Quanto mais gente usa, mais a cidade ganha

Existe ainda uma dimensão econômica e de segurança.

Os quiosques e espaços destinados aos comerciantes permitem que atividades econômicas também façam parte da dinâmica do parque. A presença de comércio, moradores, atletas, crianças, idosos e outros usuários cria uma diversidade de pessoas circulando pelo local em diferentes horários.

É a lógica da cidade ativa.

Espaços públicos utilizados tendem a estabelecer uma relação diferente com o entorno. As pessoas observam o que acontece, comerciantes acompanham o movimento e moradores passam a reconhecer aquele lugar como parte de sua rotina.

Isso não significa que a simples presença de pessoas resolva problemas de segurança. Iluminação, manutenção, desenho urbano e atuação do poder público continuam sendo fundamentais.

Mas uma cidade em que as pessoas ocupam seus espaços públicos é, em princípio, diferente de uma cidade onde esses espaços permanecem vazios.
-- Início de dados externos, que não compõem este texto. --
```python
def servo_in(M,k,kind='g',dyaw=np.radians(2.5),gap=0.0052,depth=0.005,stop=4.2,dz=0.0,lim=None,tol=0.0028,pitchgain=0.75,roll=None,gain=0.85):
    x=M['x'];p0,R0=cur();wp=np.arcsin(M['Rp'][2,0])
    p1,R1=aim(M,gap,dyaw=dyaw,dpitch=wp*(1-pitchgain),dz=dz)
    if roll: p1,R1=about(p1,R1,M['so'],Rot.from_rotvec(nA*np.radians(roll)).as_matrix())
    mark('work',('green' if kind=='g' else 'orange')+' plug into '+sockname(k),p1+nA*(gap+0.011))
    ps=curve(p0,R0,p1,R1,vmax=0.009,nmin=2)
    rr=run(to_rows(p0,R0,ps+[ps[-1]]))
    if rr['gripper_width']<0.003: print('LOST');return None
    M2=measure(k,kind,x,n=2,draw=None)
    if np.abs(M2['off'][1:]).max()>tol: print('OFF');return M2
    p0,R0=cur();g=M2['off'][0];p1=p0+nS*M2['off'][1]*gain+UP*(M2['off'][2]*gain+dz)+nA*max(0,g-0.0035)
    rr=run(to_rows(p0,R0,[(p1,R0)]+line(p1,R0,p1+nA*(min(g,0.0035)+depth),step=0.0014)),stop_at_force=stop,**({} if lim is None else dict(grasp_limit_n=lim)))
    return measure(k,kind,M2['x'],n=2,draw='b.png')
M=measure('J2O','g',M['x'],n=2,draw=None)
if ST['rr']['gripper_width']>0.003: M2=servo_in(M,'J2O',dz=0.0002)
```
O verdadeiro desafio começa depois da obra

É importante, porém, não confundir inauguração com urbanismo concluído.

Um parque não se torna bom apenas porque recebeu uma obra. A qualidade urbana precisa ser mantida ao longo do tempo.

Calçadas precisam continuar acessíveis, árvores precisam ser cuidadas, equipamentos precisam de manutenção, iluminação precisa funcionar, banheiros precisam ser preservados e os espaços precisam continuar seguros e convidativos.

Esse talvez seja o maior teste do Parque 25.

A obra cria a possibilidade. A população dará sentido ao espaço por meio do uso cotidiano. E o poder público precisará garantir que a qualidade não desapareça com o passar dos anos.

A história de Maria Lucinda mostra o que pode acontecer quando uma área que já fazia parte da paisagem do bairro passa a oferecer mais condições para a convivência.

Ela não precisou descobrir uma nova cidade.

A cidade foi qualificada perto dela.

E talvez esse seja um dos maiores objetivos que uma política urbana pode alcançar: não apenas construir novos lugares, mas melhorar os lugares que já fazem parte da vida das pessoas.

Porque uma cidade não é feita somente de grandes obras, viadutos e avenidas. Ela também é construída nos caminhos que fazemos todos os dias, nas praças onde encontramos amigos, nas árvores sob as quais descansamos e nos espaços onde simplesmente podemos estar.

Quando esses lugares são cuidados, acessíveis e convidativos, o morador deixa de enxergar o espaço público apenas como cenário.

Ele passa a reconhecê-lo como parte da própria cidade.